Weighing 88% SiC (with an average particle size of 5 μm) and 12% NaA(r) (with an average particle size of 2 μm) by mass ratio, putting them in a ball mill tank after preliminary mixing, and milling at 100 rpm for 2 h to obtain mixed powder A; screening the milled mixed powder A on a 60-mesh wire sieve to obtain uniform mixed powder B; fully mixing a PVA solution with a mass concentration of 2% with the mixed powder B at a mass ratio of 0.05:1 in a mortar to obtain mixed powder C, and pressing the mixed powder C into a green body sheet under a molding pressure of 20 MPa by a dry pressing method; putting the green body into a precision high-temperature furnace, raising temperature from room temperature to 100° C. at a rate of 1° C./min, then raising temperature to 1,300° C. at a rate of 2° C./min, holding the temperature for 2 h, and finally reducing the furnace temperature naturally to room temperature to obtain a porous SiC ceramic membrane.

The prepared SiC membrane has porosity of 26%, an average pore size of 0.58 μm, bending strength of 76 MPa, pure water permeation properties of 2,300 Lm⁻²h⁻¹bar⁻¹, an initial dynamic water contact angle of 50.21°, an underwater oil contact angle of 146.1° and an underwater oil adhesive force of 0.118 mN. The SiC membrane was used as an emulsifying medium to control the flow rate of the membrane surface at 0.68 m/s and control the water phase to permeate the membrane and enter the oil phase at a flow rate of 10 mL/min.
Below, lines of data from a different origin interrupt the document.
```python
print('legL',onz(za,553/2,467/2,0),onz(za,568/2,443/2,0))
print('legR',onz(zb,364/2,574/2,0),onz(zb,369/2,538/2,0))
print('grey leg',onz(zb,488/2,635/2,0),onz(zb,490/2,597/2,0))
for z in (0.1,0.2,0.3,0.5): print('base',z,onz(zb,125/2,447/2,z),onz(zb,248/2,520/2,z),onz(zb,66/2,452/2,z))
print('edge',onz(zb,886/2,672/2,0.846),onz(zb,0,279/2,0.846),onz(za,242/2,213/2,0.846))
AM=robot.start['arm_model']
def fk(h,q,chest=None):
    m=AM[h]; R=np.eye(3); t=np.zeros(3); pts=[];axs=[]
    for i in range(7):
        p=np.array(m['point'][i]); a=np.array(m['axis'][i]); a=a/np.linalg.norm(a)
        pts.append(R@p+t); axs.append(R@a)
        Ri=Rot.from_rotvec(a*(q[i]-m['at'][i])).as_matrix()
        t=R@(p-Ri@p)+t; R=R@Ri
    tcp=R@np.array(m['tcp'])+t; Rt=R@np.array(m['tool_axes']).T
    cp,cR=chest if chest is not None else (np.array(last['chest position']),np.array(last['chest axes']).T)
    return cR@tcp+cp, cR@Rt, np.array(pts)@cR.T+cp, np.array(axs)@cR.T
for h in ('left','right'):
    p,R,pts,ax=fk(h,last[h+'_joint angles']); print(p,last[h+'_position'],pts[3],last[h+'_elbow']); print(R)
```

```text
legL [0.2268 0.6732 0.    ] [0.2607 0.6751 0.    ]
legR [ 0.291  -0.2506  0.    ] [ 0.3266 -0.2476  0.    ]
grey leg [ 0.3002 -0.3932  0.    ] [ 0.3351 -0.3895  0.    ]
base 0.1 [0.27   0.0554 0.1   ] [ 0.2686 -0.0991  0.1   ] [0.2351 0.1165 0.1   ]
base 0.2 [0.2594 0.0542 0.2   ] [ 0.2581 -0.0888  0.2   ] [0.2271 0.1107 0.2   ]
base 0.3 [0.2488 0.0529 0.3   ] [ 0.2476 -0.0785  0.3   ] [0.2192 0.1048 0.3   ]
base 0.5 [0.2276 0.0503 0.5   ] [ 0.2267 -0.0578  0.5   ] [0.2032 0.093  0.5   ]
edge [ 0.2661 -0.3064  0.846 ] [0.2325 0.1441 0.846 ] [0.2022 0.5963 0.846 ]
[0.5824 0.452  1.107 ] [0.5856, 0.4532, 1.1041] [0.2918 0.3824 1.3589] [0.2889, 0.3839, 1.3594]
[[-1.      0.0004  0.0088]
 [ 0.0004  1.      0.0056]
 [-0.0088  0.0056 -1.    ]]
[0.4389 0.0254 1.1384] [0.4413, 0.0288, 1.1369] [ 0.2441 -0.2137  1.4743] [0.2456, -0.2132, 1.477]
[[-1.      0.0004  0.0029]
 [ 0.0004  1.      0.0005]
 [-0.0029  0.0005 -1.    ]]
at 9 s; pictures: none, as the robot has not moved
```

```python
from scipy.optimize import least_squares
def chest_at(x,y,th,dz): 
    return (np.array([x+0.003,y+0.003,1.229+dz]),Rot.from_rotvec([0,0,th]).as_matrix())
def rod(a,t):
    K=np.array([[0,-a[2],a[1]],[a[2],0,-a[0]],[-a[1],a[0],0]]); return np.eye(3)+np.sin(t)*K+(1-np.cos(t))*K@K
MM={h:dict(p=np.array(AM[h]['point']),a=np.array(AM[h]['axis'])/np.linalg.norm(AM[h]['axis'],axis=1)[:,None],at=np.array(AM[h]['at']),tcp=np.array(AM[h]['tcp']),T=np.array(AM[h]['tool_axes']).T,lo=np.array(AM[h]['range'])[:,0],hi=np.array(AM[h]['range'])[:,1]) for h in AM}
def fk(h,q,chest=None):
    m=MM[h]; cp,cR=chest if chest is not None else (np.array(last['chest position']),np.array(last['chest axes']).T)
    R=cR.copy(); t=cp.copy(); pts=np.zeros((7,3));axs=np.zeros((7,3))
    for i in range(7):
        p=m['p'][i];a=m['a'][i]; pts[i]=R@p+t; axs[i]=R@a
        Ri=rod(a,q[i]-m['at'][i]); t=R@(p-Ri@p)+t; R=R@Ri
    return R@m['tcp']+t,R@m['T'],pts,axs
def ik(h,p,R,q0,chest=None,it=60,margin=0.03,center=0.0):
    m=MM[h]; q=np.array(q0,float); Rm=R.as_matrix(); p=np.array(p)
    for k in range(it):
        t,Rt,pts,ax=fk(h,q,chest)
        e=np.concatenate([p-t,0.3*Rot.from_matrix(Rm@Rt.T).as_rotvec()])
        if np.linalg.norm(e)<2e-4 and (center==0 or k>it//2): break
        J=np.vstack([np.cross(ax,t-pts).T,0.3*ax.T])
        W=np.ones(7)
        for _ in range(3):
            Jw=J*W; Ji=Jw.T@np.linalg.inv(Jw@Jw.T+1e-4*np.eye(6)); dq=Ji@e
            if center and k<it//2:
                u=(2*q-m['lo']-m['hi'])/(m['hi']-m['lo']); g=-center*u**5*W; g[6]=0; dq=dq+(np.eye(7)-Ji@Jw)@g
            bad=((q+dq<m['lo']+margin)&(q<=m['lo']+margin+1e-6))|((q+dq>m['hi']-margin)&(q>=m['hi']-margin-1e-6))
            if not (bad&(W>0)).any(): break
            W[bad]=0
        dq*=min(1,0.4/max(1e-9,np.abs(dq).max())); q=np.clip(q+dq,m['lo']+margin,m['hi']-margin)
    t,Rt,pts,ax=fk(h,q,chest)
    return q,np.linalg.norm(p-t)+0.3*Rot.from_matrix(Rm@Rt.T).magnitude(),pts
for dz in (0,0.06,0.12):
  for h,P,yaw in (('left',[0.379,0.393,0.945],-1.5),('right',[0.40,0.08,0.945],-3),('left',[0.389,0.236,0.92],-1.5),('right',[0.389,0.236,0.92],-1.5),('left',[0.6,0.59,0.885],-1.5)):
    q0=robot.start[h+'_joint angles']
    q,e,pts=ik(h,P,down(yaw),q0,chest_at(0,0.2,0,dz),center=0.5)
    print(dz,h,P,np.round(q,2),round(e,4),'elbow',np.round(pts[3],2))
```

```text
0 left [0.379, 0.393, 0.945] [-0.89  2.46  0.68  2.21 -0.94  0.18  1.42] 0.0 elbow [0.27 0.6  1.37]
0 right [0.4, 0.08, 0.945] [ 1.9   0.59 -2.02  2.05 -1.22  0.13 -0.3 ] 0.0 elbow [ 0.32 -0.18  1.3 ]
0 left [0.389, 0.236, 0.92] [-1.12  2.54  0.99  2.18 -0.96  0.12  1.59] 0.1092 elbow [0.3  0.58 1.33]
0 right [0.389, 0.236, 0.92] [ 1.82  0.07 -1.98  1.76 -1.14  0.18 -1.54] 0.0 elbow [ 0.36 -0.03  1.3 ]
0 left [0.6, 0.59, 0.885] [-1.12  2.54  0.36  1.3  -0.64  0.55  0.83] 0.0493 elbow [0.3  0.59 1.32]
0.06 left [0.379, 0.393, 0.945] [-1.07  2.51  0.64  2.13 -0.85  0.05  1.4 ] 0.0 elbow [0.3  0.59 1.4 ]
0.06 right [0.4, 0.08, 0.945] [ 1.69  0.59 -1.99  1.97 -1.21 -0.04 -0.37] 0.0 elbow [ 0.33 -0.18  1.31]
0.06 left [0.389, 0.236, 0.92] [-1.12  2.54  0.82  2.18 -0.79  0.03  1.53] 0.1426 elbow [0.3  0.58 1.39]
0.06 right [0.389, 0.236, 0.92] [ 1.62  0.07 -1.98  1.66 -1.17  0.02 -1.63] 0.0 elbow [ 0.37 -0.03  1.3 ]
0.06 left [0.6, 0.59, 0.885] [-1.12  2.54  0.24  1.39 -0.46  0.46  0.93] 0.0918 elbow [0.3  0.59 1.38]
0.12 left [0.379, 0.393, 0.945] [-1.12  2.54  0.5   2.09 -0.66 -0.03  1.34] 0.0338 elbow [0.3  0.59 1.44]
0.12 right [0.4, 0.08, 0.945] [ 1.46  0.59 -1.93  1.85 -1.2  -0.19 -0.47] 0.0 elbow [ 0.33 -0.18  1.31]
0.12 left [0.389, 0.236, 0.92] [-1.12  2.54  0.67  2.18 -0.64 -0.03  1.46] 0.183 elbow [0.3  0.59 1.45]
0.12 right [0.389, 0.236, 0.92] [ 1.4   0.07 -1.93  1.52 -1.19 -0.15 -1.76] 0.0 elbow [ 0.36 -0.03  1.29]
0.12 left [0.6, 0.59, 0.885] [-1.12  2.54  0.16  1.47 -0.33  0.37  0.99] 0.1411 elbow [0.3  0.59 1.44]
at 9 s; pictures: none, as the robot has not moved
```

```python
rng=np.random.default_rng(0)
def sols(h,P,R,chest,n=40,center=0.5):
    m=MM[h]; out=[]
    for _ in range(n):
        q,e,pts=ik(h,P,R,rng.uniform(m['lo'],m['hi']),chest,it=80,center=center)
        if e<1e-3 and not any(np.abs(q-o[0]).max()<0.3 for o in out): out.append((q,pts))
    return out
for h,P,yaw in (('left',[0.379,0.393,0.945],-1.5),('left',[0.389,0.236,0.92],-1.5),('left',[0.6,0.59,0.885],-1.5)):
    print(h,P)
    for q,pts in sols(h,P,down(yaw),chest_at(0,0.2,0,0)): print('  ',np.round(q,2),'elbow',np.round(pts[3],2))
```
The prepared lubricant emulsion has a water content of 10% and an emulsion flux of 1,910 Lm⁻²h⁻¹. FIG. 5 shows a metallographic microscope image and particle size distribution of a water-in-oil emulsion. The particle size of the emulsion droplets is about 2 μm, in a monodisperse state, with a concentrated distribution and a dispersion of only 0.405.

Embodiment 6

Weighing 88% SiC (with an average particle size of 5 μm) and 12% NaA(r) (with an average particle size of 2 μm) by mass ratio, putting them in a ball mill tank after preliminary mixing, and milling at 400 rpm for 2 h to obtain mixed powder A; screening the milled mixed powder A on a 60-mesh wire sieve to obtain uniform mixed powder B; fully mixing a PVA solution with a mass concentration of 10% with the mixed powder B at a mass ratio of 0.04:1 in a mortar to obtain mixed powder C, and pressing the mixed powder C into a green body sheet under a molding pressure of 24 MPa by a dry pressing method; putting the green body into a precision high-temperature furnace, raising temperature from room temperature to 100° C. at a rate of 1° C./min, then raising temperature to 1,400° C. at a rate of 3° C./min, holding the temperature for 1 h, and finally reducing the furnace temperature naturally to room temperature to obtain a porous SiC ceramic membrane.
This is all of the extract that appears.